I am trying to compare RNA-seq read counts from normal tissue samples from GTEx to tissue-level matched TCGA tumor samples. Since TCGA has also a few normals, I am trying to merge those adjacent tissue normals (for solid tumors) with matched tissue from GTEx. While merging normals from GTEx with TCGA normals, I want to remove batch effects (? library preparation, protocol and sequencing platform between GTEx and TCGA, assuming intra-group variation is minimal)and make GTEx samples serve as normals for matching TCGA tumor types.
For breast cancer set, I have taken read count level data for total of 72 normals (6 from TCGA BRCA, remaining GTEx) and 100 BRCA tumor samples, ran DESeq2 as per http://www.bioconductor.org/help/workflows/rnaseqGene/#construct In brief,
merge count level data from GTEx and TCGA, keep only matching genes (gencode v19) in both sets.
sample info has
groupfactor with two levels: gtex (66) and pcawg (106) and
sample_typefactor with two levels: normal (72) and tumor (100).
My DESeqDataset is like this.
dds <- DESeqDataSetFromMatrix(countData = pcawg_data, colData = pcawg_id, design = ~ group + sample_type) dds nrow(dds) dds <- dds[ rowSums(counts(dds)) > 1, ] nrow(dds) rld <- rlog(dds, blind = FALSE, fast = TRUE) head(assay(rld), 3) dds <- DESeq(dds, parallel = T)
- PCA plot following rlog transform were not able fix batch effect and TCGA normals are far distant from GTEx normals.
- I also tried correcting batch effect using surrogate variable analysis package, SVA as per http://www.bioconductor.org/help/workflows/rnaseqGene/#batch but no luck.
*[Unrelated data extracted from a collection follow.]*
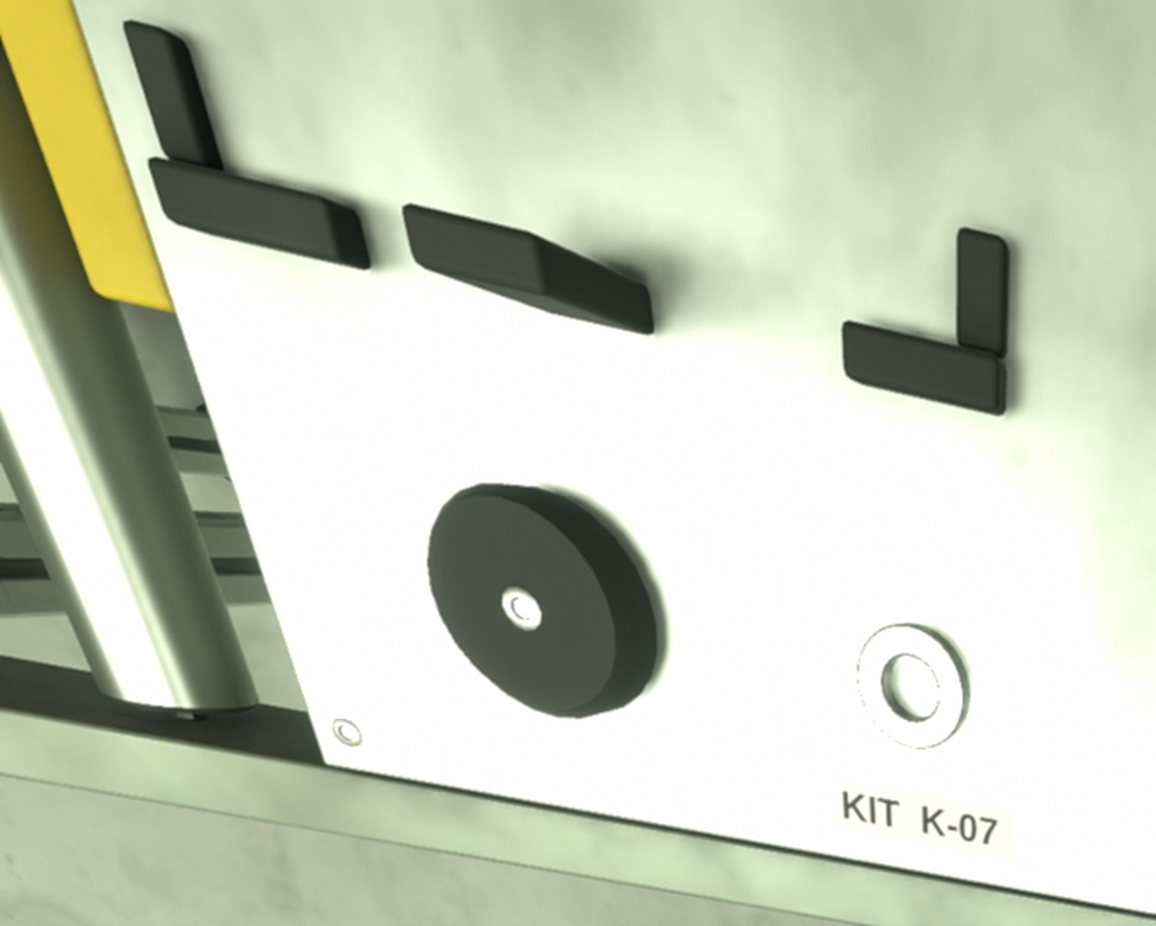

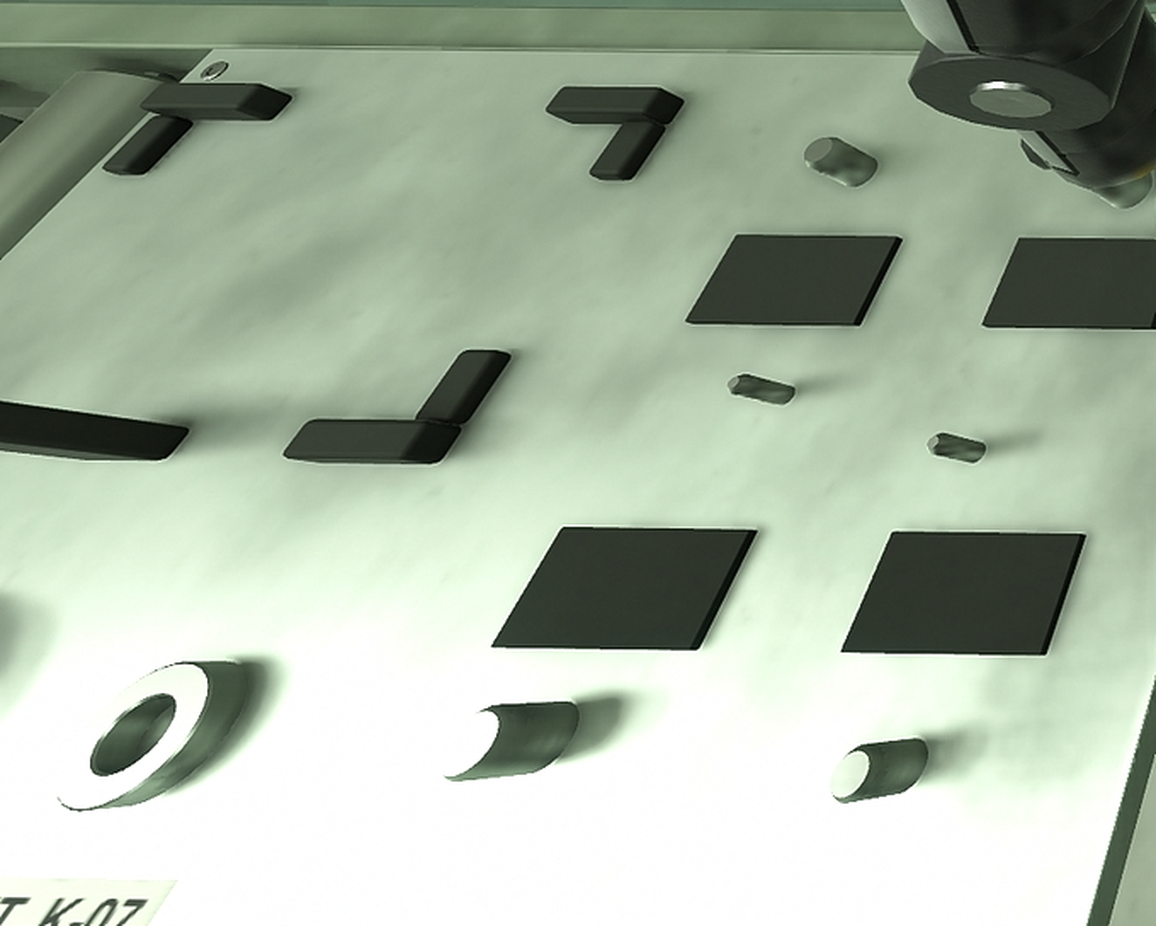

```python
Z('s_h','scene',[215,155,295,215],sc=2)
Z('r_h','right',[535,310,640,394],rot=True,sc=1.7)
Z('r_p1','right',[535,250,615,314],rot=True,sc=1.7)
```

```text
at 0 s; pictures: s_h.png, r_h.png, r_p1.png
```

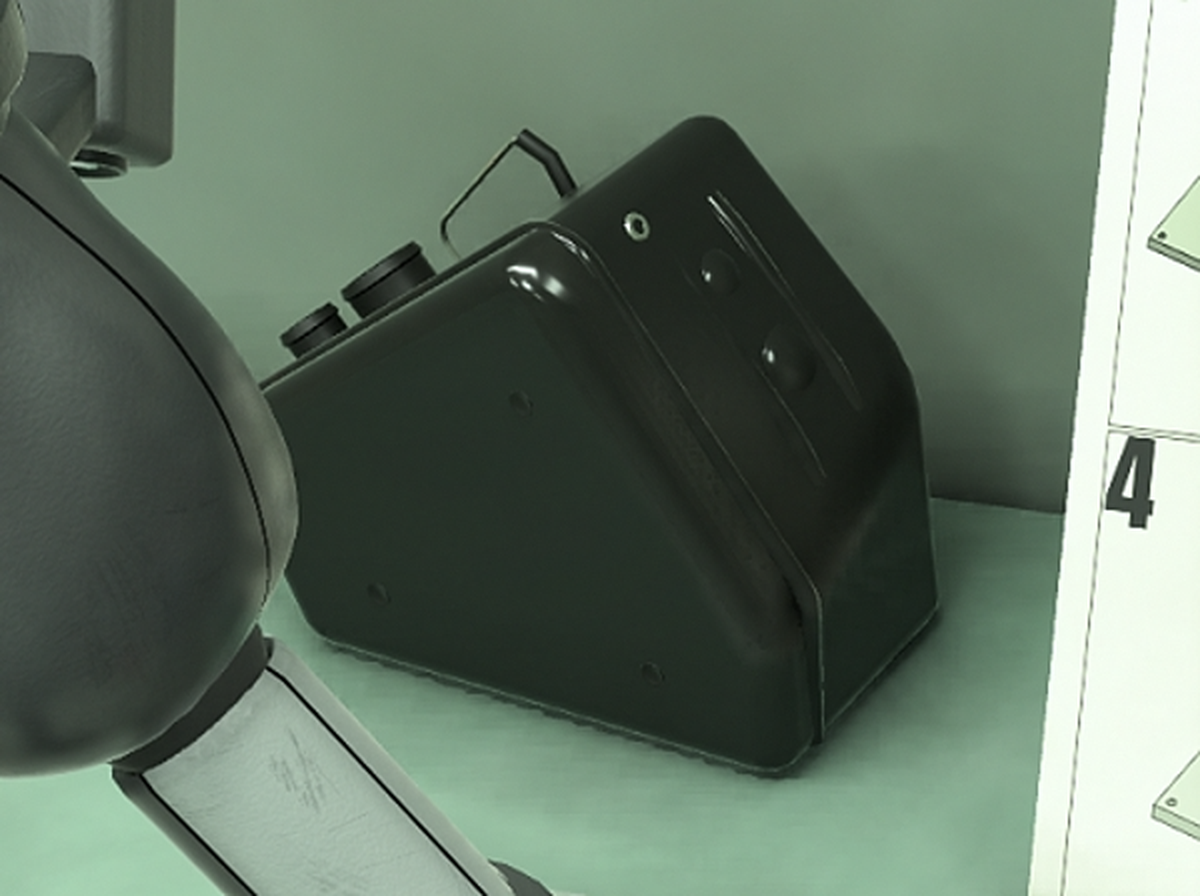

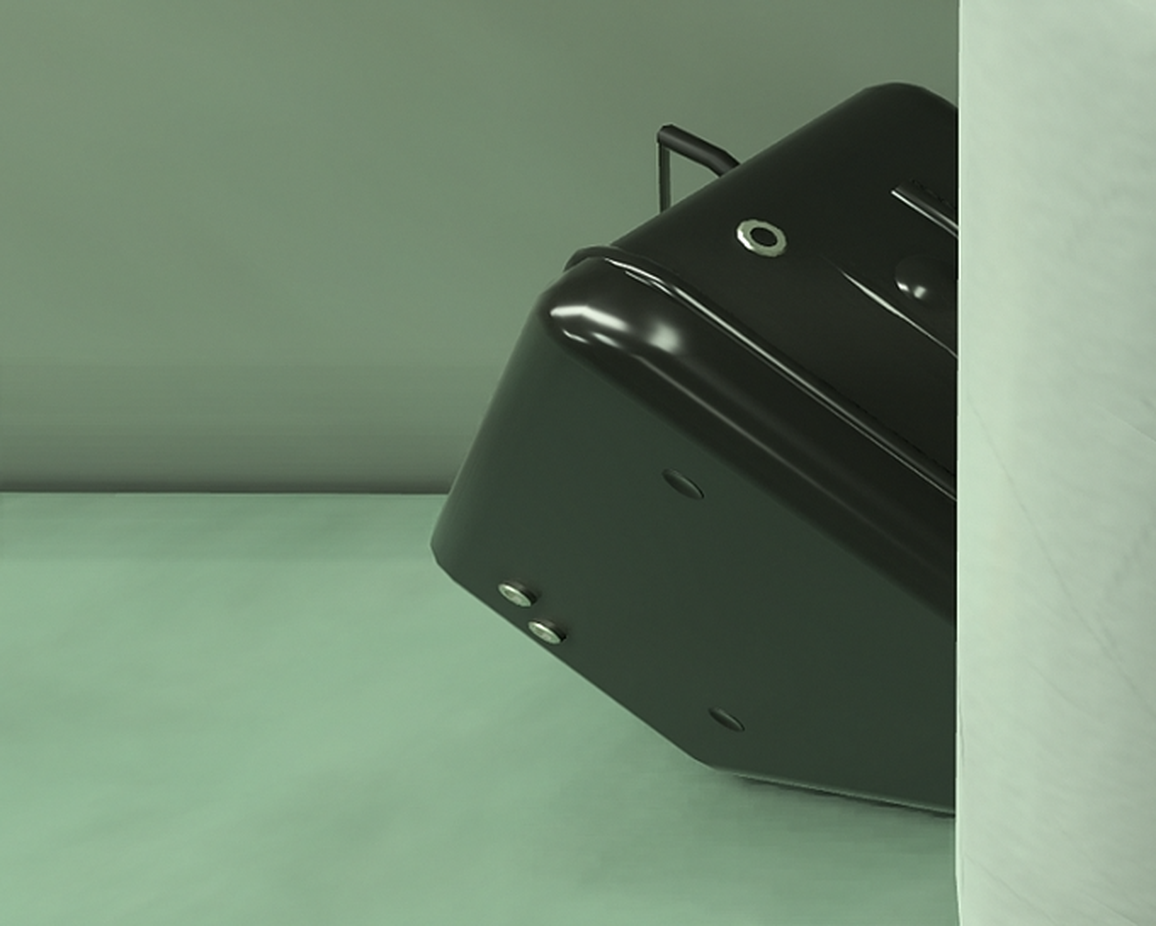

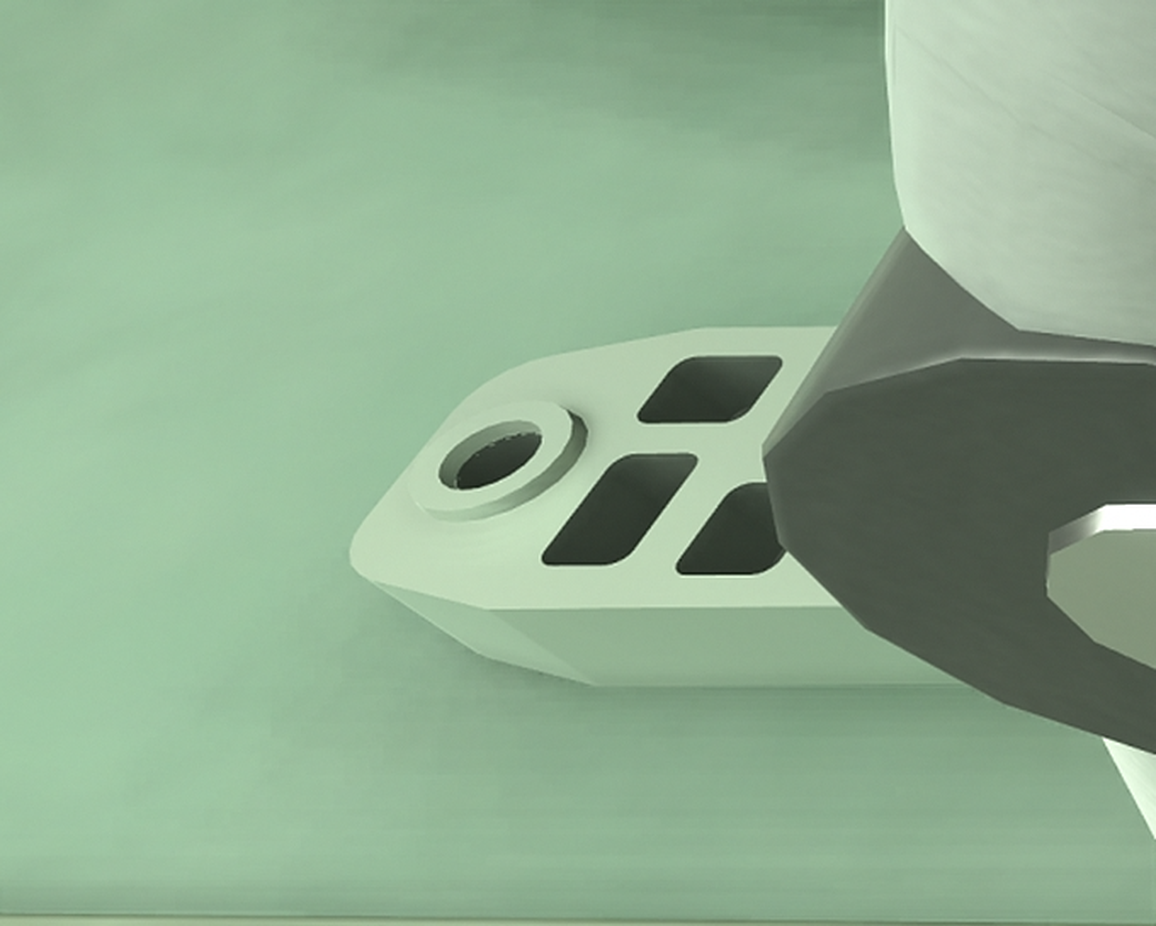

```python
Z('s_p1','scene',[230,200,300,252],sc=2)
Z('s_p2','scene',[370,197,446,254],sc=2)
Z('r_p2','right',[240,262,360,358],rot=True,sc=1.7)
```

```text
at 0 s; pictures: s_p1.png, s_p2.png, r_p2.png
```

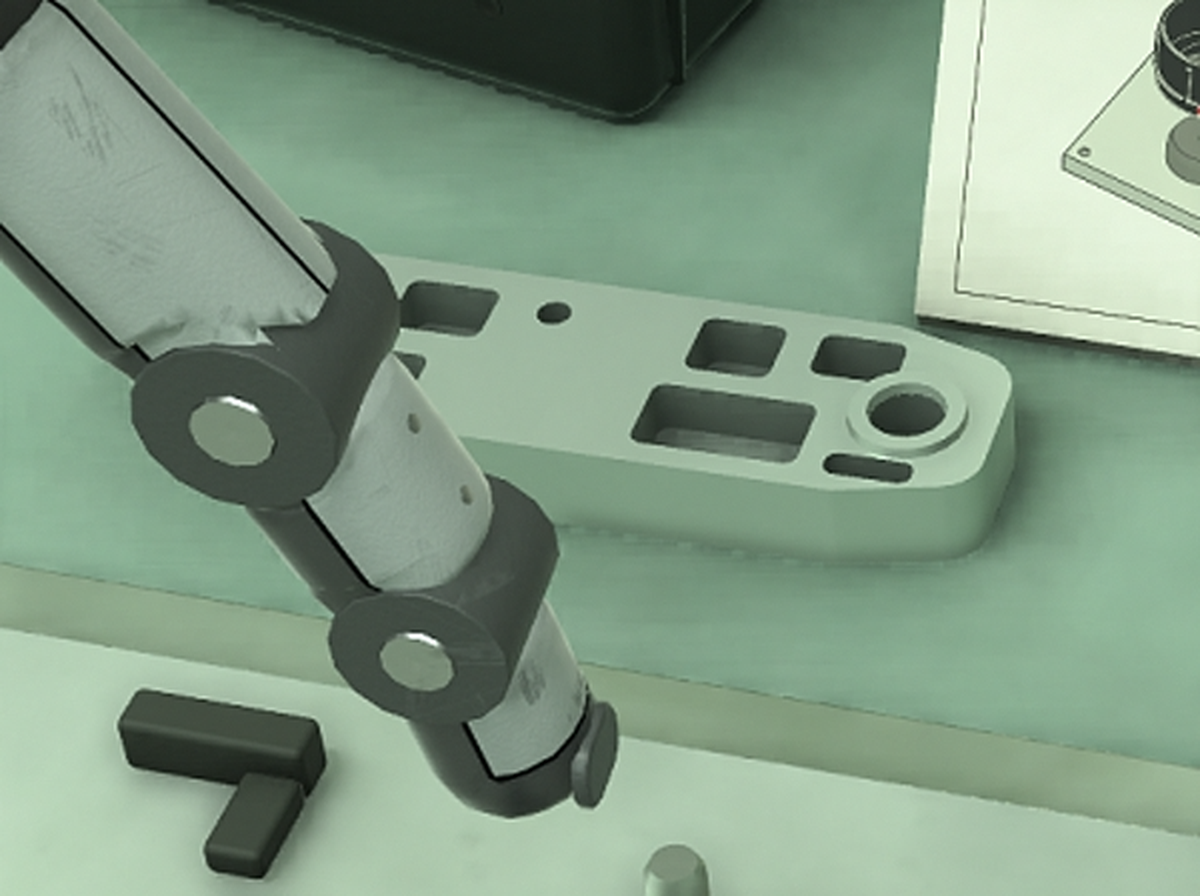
mod <- model.matrix(~ sample_type, colData(dds)) mod0 <- model.matrix(~ 1, colData(dds)) svseq <- svaseq(dat, mod, mod0, n.sv=2)
This is true for a few other tumor types too.
I have read few of recently published best practices for RNA-seq normalization and will run RUVSeq for fpkm level data. However, this seems challenging to me given normal samples originating from two different studies and no common samples in between. Good to get comments from experts here and get optimal normalization approach, if any for these datasets.